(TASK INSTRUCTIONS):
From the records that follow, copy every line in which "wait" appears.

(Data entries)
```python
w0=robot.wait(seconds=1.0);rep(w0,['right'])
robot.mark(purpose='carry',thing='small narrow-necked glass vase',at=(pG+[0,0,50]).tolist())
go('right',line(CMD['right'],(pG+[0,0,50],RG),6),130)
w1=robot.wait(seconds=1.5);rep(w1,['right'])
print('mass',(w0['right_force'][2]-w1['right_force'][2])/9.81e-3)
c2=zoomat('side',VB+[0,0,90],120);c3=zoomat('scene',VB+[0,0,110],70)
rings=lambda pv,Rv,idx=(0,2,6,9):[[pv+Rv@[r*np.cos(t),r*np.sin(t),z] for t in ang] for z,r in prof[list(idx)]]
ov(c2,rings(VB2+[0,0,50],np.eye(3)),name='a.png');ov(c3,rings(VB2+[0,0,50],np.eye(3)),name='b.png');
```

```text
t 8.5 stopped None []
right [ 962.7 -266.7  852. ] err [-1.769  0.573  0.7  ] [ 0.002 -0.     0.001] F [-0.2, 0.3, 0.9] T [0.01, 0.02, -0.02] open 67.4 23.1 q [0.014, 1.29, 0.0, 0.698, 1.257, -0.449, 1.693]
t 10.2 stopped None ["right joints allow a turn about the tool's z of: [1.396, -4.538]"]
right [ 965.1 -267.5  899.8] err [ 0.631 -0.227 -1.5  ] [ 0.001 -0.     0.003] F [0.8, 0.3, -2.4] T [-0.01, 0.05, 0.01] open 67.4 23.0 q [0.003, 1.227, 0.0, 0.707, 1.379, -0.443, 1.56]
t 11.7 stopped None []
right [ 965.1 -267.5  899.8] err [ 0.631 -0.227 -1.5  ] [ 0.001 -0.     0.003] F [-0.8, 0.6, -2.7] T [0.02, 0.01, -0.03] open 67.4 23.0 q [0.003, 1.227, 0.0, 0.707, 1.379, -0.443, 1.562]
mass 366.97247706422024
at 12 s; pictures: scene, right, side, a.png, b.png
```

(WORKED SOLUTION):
w0=robot.wait(seconds=1.0);rep(w0,['right'])
w1=robot.wait(seconds=1.5);rep(w1,['right'])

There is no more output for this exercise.